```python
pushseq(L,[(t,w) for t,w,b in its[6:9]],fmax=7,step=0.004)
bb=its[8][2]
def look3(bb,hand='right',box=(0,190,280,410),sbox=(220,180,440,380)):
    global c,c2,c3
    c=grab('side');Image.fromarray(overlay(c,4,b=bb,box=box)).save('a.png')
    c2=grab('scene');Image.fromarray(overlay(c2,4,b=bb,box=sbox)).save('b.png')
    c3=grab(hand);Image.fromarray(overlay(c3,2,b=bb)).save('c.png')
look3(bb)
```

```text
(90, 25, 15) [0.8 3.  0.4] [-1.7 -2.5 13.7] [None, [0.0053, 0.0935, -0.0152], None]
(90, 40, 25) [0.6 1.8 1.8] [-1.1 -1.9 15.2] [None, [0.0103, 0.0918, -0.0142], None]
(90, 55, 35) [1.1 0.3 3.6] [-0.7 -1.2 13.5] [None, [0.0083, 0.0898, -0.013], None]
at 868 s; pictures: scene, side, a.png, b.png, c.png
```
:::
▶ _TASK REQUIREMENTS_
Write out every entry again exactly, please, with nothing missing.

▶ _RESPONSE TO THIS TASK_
```python
pushseq(L,[(t,w) for t,w,b in its[6:9]],fmax=7,step=0.004)
bb=its[8][2]
def look3(bb,hand='right',box=(0,190,280,410),sbox=(220,180,440,380)):
    global c,c2,c3
    c=grab('side');Image.fromarray(overlay(c,4,b=bb,box=box)).save('a.png')
    c2=grab('scene');Image.fromarray(overlay(c2,4,b=bb,box=sbox)).save('b.png')
    c3=grab(hand);Image.fromarray(overlay(c3,2,b=bb)).save('c.png')
look3(bb)
```

```text
(90, 25, 15) [0.8 3.  0.4] [-1.7 -2.5 13.7] [None, [0.0053, 0.0935, -0.0152], None]
(90, 40, 25) [0.6 1.8 1.8] [-1.1 -1.9 15.2] [None, [0.0103, 0.0918, -0.0142], None]
(90, 55, 35) [1.1 0.3 3.6] [-0.7 -1.2 13.5] [None, [0.0083, 0.0898, -0.013], None]
at 868 s; pictures: scene, side, a.png, b.png, c.png
```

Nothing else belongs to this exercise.